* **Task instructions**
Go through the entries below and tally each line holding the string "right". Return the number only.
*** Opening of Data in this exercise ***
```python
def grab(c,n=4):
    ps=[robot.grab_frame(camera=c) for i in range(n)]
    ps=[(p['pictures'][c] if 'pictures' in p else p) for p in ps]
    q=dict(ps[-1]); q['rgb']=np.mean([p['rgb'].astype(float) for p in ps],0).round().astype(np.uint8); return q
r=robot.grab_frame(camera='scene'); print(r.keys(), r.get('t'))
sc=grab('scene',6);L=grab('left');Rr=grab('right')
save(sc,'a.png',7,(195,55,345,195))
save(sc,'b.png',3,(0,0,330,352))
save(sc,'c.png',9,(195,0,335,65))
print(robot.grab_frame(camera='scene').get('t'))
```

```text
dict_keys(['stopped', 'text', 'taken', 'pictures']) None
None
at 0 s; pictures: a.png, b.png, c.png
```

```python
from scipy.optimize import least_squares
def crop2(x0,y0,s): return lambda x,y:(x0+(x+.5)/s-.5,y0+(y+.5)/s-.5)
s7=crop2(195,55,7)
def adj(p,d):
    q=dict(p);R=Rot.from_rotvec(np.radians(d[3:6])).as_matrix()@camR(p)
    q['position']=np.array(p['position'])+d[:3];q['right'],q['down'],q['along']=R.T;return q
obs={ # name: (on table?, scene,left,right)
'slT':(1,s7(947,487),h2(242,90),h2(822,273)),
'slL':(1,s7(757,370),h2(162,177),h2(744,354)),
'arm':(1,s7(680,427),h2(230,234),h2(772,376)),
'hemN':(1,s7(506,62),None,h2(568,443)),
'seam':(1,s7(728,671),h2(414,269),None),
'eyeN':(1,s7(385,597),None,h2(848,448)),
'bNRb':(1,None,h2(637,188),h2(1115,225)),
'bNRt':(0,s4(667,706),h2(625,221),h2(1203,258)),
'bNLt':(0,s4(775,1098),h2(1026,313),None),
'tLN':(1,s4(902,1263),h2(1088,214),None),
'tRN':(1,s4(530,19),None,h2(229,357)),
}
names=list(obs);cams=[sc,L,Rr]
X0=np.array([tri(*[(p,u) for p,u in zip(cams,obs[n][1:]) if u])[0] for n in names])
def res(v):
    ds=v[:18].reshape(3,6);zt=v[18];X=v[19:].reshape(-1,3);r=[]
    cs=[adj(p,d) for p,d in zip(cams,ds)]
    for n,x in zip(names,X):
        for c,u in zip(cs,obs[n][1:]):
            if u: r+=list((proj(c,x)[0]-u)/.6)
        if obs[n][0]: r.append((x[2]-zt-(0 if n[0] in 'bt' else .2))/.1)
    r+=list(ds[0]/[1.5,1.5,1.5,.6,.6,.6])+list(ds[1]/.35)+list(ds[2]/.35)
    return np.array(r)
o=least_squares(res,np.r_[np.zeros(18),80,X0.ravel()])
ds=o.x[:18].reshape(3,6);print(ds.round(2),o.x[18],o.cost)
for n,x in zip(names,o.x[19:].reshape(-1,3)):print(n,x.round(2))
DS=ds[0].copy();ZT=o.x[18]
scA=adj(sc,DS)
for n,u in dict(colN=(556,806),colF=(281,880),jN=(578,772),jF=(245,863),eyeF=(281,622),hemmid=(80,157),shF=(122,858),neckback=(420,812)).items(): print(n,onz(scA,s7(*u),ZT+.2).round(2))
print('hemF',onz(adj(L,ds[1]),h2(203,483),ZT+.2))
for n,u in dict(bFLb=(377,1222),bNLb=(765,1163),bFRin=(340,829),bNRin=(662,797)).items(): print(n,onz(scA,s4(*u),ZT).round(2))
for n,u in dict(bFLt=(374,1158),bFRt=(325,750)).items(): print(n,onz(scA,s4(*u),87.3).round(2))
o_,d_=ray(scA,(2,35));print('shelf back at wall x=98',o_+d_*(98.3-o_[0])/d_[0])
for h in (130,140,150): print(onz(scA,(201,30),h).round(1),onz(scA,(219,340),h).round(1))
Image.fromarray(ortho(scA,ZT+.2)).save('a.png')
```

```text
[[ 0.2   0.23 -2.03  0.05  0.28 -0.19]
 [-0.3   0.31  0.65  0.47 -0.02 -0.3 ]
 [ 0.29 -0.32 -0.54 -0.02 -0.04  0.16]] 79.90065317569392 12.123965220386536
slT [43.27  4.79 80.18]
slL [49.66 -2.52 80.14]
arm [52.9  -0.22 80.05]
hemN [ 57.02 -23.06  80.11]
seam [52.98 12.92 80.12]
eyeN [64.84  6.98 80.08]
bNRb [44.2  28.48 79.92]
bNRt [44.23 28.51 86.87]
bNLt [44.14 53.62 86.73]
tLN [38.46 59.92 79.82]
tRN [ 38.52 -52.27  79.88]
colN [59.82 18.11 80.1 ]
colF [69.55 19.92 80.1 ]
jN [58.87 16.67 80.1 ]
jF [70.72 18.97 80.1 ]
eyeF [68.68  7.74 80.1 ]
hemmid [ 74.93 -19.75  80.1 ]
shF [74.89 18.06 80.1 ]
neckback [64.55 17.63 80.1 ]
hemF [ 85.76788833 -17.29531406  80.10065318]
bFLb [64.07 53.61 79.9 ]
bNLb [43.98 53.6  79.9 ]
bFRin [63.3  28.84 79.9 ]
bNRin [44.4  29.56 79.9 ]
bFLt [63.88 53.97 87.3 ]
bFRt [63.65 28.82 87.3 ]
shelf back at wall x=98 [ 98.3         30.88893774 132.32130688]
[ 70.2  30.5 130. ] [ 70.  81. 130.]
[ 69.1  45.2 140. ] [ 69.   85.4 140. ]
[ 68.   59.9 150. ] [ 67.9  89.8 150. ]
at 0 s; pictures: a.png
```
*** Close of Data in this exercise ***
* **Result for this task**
3